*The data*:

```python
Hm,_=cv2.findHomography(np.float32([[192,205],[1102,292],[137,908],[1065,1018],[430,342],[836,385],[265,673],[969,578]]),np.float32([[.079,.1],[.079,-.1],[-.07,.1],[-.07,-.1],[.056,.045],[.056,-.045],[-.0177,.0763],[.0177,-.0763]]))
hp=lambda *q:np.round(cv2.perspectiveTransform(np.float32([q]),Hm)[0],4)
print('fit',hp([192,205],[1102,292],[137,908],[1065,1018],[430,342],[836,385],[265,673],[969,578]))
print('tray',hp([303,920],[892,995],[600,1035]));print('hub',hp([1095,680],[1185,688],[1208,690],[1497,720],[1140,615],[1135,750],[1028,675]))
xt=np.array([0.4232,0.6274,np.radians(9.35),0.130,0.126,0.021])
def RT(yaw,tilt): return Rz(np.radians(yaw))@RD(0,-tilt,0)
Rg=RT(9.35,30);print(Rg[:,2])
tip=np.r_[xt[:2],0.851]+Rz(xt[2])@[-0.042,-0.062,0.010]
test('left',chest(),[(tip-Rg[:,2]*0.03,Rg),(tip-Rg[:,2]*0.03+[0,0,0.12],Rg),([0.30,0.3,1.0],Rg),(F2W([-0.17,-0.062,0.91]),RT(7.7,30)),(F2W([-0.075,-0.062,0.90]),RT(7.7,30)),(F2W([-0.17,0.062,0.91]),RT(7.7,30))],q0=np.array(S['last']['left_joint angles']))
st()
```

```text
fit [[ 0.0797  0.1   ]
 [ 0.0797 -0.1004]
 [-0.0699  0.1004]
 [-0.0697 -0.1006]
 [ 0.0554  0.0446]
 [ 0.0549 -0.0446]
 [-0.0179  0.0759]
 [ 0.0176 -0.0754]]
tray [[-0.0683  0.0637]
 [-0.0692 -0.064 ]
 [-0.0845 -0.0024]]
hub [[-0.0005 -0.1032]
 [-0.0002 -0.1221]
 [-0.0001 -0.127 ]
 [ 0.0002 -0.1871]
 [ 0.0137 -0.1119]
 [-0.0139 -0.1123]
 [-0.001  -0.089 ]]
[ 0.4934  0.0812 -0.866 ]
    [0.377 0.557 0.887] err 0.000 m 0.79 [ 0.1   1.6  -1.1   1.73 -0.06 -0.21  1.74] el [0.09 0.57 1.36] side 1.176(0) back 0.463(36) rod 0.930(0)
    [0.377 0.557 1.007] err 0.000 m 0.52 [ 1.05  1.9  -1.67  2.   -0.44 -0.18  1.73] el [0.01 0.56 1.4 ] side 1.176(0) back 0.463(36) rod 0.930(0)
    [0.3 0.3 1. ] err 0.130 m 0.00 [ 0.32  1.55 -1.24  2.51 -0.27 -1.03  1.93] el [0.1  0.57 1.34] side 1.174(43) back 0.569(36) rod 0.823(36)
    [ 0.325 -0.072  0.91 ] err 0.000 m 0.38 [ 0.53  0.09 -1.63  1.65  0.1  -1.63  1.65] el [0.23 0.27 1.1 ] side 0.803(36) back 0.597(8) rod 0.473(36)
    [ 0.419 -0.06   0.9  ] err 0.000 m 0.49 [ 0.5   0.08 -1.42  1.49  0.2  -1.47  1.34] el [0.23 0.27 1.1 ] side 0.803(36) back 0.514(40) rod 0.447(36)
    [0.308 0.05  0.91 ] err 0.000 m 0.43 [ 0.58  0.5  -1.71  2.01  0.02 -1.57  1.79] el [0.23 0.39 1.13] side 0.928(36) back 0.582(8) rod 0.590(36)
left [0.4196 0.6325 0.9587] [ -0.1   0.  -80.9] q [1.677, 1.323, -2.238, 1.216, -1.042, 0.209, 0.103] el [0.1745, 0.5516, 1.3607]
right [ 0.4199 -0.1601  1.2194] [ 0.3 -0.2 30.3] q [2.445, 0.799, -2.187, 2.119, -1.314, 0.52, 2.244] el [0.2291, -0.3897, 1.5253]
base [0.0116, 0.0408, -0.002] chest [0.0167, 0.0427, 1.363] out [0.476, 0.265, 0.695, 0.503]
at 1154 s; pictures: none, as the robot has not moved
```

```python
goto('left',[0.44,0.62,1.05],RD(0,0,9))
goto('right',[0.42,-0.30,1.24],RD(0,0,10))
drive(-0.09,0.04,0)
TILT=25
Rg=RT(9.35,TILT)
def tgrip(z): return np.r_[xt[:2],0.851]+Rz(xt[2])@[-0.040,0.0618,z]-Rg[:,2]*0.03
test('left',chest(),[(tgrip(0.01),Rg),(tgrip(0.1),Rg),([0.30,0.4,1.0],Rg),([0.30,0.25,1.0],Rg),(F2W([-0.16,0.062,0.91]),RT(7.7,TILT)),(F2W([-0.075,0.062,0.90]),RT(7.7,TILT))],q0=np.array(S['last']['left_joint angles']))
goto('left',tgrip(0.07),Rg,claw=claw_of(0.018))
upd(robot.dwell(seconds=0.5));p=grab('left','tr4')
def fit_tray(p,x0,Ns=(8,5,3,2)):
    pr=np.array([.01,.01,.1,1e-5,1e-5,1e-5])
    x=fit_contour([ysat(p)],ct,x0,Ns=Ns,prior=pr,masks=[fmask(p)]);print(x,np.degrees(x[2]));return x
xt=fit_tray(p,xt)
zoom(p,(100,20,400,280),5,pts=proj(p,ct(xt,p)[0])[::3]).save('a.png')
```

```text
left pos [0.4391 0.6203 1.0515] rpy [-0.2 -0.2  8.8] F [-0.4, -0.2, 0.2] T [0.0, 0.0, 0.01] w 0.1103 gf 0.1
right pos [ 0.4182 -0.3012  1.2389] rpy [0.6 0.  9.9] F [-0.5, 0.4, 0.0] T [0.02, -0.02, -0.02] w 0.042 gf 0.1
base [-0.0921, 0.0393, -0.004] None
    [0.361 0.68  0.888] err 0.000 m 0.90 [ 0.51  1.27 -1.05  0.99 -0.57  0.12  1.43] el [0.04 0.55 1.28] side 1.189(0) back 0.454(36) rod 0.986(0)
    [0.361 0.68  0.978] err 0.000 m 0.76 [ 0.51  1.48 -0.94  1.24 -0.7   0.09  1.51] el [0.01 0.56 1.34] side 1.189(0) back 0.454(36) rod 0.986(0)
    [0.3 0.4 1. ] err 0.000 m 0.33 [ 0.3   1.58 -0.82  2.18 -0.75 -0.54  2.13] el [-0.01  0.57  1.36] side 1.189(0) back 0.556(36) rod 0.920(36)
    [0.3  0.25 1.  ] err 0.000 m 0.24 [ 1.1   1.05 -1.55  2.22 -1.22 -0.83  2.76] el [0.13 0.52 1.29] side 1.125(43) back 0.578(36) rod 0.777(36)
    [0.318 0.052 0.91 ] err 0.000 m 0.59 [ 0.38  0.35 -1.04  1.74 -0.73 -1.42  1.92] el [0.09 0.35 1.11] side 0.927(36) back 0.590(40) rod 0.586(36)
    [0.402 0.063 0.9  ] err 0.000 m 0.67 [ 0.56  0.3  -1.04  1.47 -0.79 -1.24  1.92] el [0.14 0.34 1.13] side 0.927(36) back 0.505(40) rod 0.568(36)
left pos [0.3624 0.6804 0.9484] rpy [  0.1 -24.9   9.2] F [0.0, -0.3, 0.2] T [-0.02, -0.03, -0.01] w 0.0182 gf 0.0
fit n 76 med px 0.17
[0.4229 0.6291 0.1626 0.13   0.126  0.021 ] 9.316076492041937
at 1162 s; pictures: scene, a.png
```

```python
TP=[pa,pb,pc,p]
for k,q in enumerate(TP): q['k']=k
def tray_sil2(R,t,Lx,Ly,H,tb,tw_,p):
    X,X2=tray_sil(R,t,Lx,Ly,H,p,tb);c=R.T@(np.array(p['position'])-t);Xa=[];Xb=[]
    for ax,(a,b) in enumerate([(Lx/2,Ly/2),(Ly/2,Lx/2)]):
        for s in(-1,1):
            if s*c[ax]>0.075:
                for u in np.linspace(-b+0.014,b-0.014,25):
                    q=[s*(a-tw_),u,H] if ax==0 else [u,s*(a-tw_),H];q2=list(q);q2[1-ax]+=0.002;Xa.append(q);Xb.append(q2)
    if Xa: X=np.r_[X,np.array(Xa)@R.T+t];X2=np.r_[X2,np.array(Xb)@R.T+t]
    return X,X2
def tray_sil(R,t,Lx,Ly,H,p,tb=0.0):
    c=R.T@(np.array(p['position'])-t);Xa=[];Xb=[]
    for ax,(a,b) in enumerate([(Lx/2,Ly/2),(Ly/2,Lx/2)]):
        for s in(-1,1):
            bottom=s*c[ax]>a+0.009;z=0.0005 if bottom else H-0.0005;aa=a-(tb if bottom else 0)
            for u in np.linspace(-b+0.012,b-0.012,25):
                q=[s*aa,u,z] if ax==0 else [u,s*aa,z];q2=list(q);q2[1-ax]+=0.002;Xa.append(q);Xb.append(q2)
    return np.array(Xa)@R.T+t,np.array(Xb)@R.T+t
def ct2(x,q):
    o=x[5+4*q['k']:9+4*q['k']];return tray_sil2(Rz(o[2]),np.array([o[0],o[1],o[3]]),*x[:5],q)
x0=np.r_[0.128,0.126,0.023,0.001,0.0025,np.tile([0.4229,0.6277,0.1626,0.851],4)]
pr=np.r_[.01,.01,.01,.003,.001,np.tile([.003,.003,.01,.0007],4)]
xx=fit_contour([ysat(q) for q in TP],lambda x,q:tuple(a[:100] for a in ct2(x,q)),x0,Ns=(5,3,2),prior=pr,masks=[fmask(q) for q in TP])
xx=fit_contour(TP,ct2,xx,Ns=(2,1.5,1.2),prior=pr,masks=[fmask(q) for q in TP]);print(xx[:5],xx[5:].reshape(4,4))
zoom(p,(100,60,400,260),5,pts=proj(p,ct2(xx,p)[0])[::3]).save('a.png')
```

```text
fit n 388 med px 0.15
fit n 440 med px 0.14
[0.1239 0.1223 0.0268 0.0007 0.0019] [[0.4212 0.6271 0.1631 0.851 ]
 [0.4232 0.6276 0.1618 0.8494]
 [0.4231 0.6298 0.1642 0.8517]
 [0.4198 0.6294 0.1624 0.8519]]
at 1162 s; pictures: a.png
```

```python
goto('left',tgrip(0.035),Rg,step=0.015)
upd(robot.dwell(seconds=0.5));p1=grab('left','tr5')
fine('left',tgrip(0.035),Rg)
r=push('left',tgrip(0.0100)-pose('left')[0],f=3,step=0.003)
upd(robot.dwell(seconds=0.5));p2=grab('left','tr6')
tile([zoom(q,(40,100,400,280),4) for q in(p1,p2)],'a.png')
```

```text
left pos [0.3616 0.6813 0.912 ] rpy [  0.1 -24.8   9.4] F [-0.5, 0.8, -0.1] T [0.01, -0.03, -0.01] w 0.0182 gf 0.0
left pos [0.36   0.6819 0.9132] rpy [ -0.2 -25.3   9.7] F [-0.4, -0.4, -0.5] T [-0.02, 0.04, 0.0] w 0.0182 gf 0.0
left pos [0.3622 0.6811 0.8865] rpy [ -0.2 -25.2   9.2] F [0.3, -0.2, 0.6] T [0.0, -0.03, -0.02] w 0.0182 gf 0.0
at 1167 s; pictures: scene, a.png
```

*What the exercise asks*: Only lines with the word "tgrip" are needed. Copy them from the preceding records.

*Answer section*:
def tgrip(z): return np.r_[xt[:2],0.851]+Rz(xt[2])@[-0.040,0.0618,z]-Rg[:,2]*0.03
test('left',chest(),[(tgrip(0.01),Rg),(tgrip(0.1),Rg),([0.30,0.4,1.0],Rg),([0.30,0.25,1.0],Rg),(F2W([-0.16,0.062,0.91]),RT(7.7,TILT)),(F2W([-0.075,0.062,0.90]),RT(7.7,TILT))],q0=np.array(S['last']['left_joint angles']))
goto('left',tgrip(0.07),Rg,claw=claw_of(0.018))
goto('left',tgrip(0.035),Rg,step=0.015)
fine('left',tgrip(0.035),Rg)
r=push('left',tgrip(0.0100)-pose('left')[0],f=3,step=0.003)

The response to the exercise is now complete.